11. Oh! grandeza de Deus! Poucos anos antes, e ainda talvez há dias, estava esta alma que não
se lembrava senão de si! Quem a meteu em tão penosos cuidados? Embora queiramos ter sobre
isto muitos anos de meditação, tão penosamente como o sente agora esta alma, não o poderemos
sentir. Mas, valha-me Deus! se muitos dias e anos eu procuro exercitar-me a pensar no grande
mal que é o ser Deus ofendido e que estes que se condenam são filhos Seus e irmãos meus, e os
perigos em que vivemos, e quão bem nos vai sair desta miserável vida, não bastará? Ai não,
filhas; pois não é a pena que se sente aqui como as de cá da terra. Esta bem a poderíamos ter
com o favor do Senhor, pensando muito nisto; mas não chega ao íntimo das entranhas, como
aqui, que parece despedaça uma alma e o mói, sem ela o procurar, e ainda às vezes sem o
querer. Pois que é isto? Donde procede? Eu vo-lo direi.
12. Não tendes ouvido -pois já o disse aqui de outra vez, embora não a este propósito - da
Esposa, que «a meteu Deus na adega do vinho, e ordenou nela a caridade?». Pois assim é isto:
como aquela alma já se entrega em Suas mãos, e o grande amor a tem tão rendida, não sabe nem
quer mais senão que Deus faça dela o que quiser (que jamais fará Deus esta mercê, penso eu, a
não ser à alma a quem já toma por muito Sua), e quer que, sem que ela entenda como, saia dali
marcada com o Seu selo. Porque verdadeiramente a alma ali não faz mais do que a cera quando
alguém lhe imprime o selo, pois a cera não o imprime em si mesma; somente está disposta, digo,
branda; e ainda, para esta disposição, tão-pouco é ela que se abranda, mas fica quieta e o
consente. Oh! bondade de Deus, que tudo há-de ser à Vossa custa! Só quereis a nossa vontade
e que não haja impedimento na cera.
13. Pois vede, irmãs, o que o nosso Deus faz aqui para que esta alma já se conheça por Sua;
dá-lhe do que tem, que é o que teve Seu Filho nesta vida: não nos pode fazer maior mercê.

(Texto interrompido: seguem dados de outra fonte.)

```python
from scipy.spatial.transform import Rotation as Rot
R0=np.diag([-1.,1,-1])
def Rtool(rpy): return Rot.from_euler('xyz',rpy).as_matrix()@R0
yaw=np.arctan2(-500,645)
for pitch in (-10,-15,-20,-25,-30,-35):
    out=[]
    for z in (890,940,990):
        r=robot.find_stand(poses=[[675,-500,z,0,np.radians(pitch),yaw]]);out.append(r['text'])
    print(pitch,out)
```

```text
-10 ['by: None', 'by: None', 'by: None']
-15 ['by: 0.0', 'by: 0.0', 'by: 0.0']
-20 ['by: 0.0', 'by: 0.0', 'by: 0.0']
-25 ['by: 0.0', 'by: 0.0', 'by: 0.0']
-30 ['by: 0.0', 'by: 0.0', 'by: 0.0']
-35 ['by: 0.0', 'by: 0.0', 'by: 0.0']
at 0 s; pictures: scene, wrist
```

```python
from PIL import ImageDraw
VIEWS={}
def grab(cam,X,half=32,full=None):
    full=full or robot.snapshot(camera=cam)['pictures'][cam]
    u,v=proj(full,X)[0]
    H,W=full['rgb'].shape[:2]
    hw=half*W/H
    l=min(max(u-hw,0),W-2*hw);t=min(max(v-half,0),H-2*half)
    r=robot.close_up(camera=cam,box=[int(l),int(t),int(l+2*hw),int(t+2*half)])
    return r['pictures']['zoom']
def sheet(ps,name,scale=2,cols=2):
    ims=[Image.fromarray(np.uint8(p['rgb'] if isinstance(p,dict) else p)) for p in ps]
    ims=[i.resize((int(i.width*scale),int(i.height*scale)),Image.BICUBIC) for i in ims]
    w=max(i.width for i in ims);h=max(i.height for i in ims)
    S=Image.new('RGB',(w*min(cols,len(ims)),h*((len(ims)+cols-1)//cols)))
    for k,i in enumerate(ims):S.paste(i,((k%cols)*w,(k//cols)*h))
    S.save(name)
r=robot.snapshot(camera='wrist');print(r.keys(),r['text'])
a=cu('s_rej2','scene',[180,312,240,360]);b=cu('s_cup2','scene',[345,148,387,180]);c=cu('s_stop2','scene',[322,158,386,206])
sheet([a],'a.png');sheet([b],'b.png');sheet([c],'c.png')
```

Quem, mais do que Ele, devia querer sair desta vida? E assim o disse Sua Majestade na Ceia:
«Com desejo desejei». - Pois como, Senhor, não se Vos pôs diante a trabalhosa morte de que
havíeis de morrer, tão penosa e espantosa? - Não, porque o grande amor que tenho e o desejo
de que se salvem as almas sobrepuja, sem comparação, essas penas; e as grandíssimas que
padeci e padeço, desde que estou no mundo, são bastantes para ter as outras em nada, em sua
comparação.
14. É assim que muitas vezes tenho meditado nisto, e sabendo eu o tormento que passa e tem
passado certa alma que conheço de ver ofender a Nosso Senhor, tormento que lhe é tão
insofrível, que muito mais quisera ela morrer que sofrê-lo, e pensa, se uma alma com tão
pouquíssima caridade, comparada com a de Cristo, que se podia dizer quase nenhuma em
comparação, sentia este tormento tão insofrível, qual não seria o sentimento de Nosso Senhor
Jesus Cristo, e que vida não deveria Ele passar, pois todas as coisas Lhe eram presentes e estava
sempre vendo as grandes ofensas que se faziam a Seu Pai? Sem dúvida alguma, eu creio que
foram muito maiores que as da Sua Sacratíssima Paixão, porque então já via o fim destes
trabalhos, e com isto, e com o contento de ver o nosso remédio com Sua morte e mostrar o amor
que tinha a Seu Pai em padecer tanto por Ele; se moderariam as dores, tal como acontece cá na
terra aos que, com a força do amor, fazem grandes penitências, que quase não as sentem, antes
quereriam fazer mais e mais, e tudo lhes parece pouco. Pois, que seria este sentimento em Sua
Majestade, vendo-se em tão grande ocasião de mostrar a Seu Pai quão perfeitamente cumpria
em obedecer-Lhe, e com o amor do próximo? Oh! grande deleite, padecer em fazer a vontade
de Deus! Mas, o ver tão de contínuo tantas ofensas feitas a Sua Majestade, e tantas almas irem
ao inferno, tenho-o por coisa tão dura que, creio, se não fora mais que homem, um dia daquela
pena bastava para acabar muitas vidas, quanto mais uma.